The repo includes a harness package that uses the installed local CLI session instead of the mcp-test-client:
pnpm -w run agent-cli-test --provider claude --setup repo
pnpm -w run agent-cli-test --provider codex --setup repo
pnpm -w run agent-cli-test --provider claude --setup stdio
pnpm -w run agent-cli-test --provider codex --setup stdio
What this verifies:
- The CLI is installed and can see the named MCP server
- The provider can run a real prompt against Sentry MCP
- The final answer includes the authenticated email from
whoami
Use --setup repo --server sentry if you want to test the hosted server instead of the local sentry-dev entry.

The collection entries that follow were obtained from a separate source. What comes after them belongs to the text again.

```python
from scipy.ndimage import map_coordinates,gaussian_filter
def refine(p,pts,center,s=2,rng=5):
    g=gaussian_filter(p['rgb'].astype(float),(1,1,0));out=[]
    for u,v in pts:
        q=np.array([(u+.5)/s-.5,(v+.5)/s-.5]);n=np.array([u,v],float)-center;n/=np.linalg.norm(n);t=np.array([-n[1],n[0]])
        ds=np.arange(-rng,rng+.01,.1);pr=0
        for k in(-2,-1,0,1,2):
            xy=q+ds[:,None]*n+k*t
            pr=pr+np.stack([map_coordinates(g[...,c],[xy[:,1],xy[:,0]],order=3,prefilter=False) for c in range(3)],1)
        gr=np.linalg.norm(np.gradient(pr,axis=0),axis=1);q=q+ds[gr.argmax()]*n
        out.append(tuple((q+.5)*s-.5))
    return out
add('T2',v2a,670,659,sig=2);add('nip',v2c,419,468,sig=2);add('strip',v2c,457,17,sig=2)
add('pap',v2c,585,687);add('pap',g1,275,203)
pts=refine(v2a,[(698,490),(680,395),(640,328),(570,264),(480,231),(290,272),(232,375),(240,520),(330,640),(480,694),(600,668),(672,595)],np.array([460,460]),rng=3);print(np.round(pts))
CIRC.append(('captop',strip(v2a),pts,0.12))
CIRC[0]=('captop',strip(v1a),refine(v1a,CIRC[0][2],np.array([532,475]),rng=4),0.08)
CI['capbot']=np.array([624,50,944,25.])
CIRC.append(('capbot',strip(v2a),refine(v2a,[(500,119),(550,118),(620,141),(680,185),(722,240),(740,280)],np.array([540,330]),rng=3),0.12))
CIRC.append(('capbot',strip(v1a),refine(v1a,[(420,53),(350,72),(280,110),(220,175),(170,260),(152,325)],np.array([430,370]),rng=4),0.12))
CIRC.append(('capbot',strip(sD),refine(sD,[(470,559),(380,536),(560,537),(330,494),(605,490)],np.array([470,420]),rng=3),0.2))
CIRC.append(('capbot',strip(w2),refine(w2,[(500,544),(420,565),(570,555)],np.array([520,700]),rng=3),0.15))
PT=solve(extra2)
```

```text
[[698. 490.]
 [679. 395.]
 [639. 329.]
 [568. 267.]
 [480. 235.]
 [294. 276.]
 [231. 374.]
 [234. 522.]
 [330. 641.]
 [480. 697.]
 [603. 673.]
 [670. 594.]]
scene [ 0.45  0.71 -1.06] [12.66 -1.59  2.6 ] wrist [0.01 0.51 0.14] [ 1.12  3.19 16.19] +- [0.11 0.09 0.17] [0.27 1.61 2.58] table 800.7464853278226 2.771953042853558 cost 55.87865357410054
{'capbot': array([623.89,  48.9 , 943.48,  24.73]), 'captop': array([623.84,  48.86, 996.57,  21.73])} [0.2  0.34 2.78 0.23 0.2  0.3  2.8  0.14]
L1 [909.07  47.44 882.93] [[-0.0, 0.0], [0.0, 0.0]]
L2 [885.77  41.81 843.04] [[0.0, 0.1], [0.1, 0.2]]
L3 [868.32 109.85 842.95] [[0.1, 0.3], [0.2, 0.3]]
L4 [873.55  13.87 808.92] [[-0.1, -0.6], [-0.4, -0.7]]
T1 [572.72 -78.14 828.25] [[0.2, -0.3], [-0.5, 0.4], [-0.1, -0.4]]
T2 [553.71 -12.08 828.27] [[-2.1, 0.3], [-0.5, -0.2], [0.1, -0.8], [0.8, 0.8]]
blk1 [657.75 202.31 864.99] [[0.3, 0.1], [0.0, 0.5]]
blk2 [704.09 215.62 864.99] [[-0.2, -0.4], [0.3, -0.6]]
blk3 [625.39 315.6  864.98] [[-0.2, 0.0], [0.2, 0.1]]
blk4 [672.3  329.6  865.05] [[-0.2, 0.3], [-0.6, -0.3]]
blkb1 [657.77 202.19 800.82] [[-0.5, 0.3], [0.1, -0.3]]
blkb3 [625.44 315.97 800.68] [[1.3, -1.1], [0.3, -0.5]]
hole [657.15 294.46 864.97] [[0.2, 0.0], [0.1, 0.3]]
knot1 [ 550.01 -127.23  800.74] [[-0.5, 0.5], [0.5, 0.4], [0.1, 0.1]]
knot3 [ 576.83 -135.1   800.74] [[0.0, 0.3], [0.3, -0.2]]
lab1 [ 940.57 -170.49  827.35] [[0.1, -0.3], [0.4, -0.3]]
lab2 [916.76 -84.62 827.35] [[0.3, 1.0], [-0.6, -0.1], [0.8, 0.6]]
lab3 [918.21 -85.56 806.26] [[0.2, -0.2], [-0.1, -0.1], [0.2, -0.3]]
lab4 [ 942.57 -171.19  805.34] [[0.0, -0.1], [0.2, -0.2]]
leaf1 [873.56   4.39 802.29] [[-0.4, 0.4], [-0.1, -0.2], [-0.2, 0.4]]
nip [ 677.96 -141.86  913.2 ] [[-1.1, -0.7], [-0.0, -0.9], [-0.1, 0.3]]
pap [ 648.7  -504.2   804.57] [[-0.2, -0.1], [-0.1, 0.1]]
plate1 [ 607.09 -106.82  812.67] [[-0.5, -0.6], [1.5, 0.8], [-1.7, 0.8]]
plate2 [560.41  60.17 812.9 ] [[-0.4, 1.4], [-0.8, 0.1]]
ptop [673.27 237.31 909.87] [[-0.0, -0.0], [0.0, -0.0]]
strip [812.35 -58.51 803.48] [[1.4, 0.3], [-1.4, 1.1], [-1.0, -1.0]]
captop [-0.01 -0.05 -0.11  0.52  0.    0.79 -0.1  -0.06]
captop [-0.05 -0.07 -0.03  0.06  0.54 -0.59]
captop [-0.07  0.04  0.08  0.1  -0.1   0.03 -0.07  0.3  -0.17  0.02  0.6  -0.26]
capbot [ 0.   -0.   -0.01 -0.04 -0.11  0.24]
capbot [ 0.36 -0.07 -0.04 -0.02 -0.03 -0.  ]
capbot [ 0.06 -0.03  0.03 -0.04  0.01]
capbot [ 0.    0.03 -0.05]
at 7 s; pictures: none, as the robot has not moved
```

The checked-in stdio setup uses packages/agent-cli-test/projects/stdio/.sentry/mcp.json as an isolated auth cache.
Real clients do not give stdio subprocesses a TTY, so the first-run device-code flow must be warmed separately:
pnpm -w run agent-cli-test auth login
If the harness fails, rerun the provider directly with debug enabled so you can see the MCP startup failure:
claude --mcp-config /tmp/claude-sentry-dev-config.json --strict-mcp-config --permission-mode bypassPermissions --no-session-persistence --debug-file /tmp/claude-sentry-dev.log -p 'Use the "whoami" tool from the MCP server named "sentry-dev". Call it exactly once. Reply with only the authenticated email address.'
RUST_LOG=codex_core=debug,rmcp=debug RUST_BACKTRACE=1 codex exec --skip-git-repo-check --sandbox read-only --output-last-message /tmp/codex-sentry-dev-last.txt 'Use only the MCP server named "sentry-dev". Call the "whoami" tool exactly once. Reply with only the authenticated email address.'
Look for these signatures:
- Claude:
ToolSearchTool, mcp__sentry-dev__whoami, missing server/tool selection, tool permission denied
- Codex:
UnexpectedContentType, AuthRequired, resources/list failed
Step 5: Human-Only Testing (Reference)
These methods require human interaction and cannot be run by the agent. Suggest them to the user when relevant.
MCP Inspector
Interactive web UI for testing individual tools with specific parameters:
pnpm inspector
pnpm inspector:stdio
Web UI with OAuth
Full browser-based testing with OAuth authentication:
- Start dev server:
pnpm dev
- Open
http://localhost:5173
- Authenticate via OAuth flow
- Test via chat interface
Constraint testing via URL paths:
http://localhost:5173/mcp/org-slug — org-scoped
http://localhost:5173/mcp/org-slug/project-slug — project-scoped
Stdio / Production Build Testing (Rare)
Use this when specifically testing the published/package build rather than the local dev server:
pnpm -w run build
pnpm -w run cli --transport stdio --access-token=TOKEN "who am I?"
Look for Connected to MCP server (stdio) to confirm stdio transport.